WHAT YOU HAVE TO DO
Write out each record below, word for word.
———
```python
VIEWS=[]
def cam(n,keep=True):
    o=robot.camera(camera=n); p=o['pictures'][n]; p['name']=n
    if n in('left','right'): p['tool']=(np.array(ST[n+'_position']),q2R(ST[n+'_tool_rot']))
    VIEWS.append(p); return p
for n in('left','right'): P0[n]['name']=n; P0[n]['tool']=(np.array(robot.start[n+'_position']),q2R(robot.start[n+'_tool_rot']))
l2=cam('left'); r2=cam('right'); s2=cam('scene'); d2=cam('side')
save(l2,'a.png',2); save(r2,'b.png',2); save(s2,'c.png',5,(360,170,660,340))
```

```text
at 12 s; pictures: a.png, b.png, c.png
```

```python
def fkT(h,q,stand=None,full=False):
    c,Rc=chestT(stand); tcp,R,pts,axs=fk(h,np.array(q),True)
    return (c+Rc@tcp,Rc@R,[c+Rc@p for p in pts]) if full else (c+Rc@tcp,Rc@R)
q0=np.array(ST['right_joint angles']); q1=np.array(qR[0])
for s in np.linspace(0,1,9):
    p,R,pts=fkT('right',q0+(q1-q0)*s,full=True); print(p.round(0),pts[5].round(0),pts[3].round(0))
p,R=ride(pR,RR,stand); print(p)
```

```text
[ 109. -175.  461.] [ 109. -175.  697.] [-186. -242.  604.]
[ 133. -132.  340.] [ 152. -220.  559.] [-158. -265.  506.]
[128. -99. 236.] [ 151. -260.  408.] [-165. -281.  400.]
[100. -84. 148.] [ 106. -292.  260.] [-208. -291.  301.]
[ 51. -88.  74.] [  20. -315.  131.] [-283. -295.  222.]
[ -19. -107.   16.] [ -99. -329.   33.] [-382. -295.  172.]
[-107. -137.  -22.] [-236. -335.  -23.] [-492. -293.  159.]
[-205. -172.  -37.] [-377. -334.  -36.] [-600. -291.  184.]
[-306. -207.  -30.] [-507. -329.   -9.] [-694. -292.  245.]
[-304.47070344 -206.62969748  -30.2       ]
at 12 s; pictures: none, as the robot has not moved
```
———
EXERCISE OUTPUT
```python
VIEWS=[]
def cam(n,keep=True):
    o=robot.camera(camera=n); p=o['pictures'][n]; p['name']=n
    if n in('left','right'): p['tool']=(np.array(ST[n+'_position']),q2R(ST[n+'_tool_rot']))
    VIEWS.append(p); return p
for n in('left','right'): P0[n]['name']=n; P0[n]['tool']=(np.array(robot.start[n+'_position']),q2R(robot.start[n+'_tool_rot']))
l2=cam('left'); r2=cam('right'); s2=cam('scene'); d2=cam('side')
save(l2,'a.png',2); save(r2,'b.png',2); save(s2,'c.png',5,(360,170,660,340))
```

```text
at 12 s; pictures: a.png, b.png, c.png
```

```python
def fkT(h,q,stand=None,full=False):
    c,Rc=chestT(stand); tcp,R,pts,axs=fk(h,np.array(q),True)
    return (c+Rc@tcp,Rc@R,[c+Rc@p for p in pts]) if full else (c+Rc@tcp,Rc@R)
q0=np.array(ST['right_joint angles']); q1=np.array(qR[0])
for s in np.linspace(0,1,9):
    p,R,pts=fkT('right',q0+(q1-q0)*s,full=True); print(p.round(0),pts[5].round(0),pts[3].round(0))
p,R=ride(pR,RR,stand); print(p)
```

```text
[ 109. -175.  461.] [ 109. -175.  697.] [-186. -242.  604.]
[ 133. -132.  340.] [ 152. -220.  559.] [-158. -265.  506.]
[128. -99. 236.] [ 151. -260.  408.] [-165. -281.  400.]
[100. -84. 148.] [ 106. -292.  260.] [-208. -291.  301.]
[ 51. -88.  74.] [  20. -315.  131.] [-283. -295.  222.]
[ -19. -107.   16.] [ -99. -329.   33.] [-382. -295.  172.]
[-107. -137.  -22.] [-236. -335.  -23.] [-492. -293.  159.]
[-205. -172.  -37.] [-377. -334.  -36.] [-600. -291.  184.]
[-306. -207.  -30.] [-507. -329.   -9.] [-694. -292.  245.]
[-304.47070344 -206.62969748  -30.2       ]
at 12 s; pictures: none, as the robot has not moved
```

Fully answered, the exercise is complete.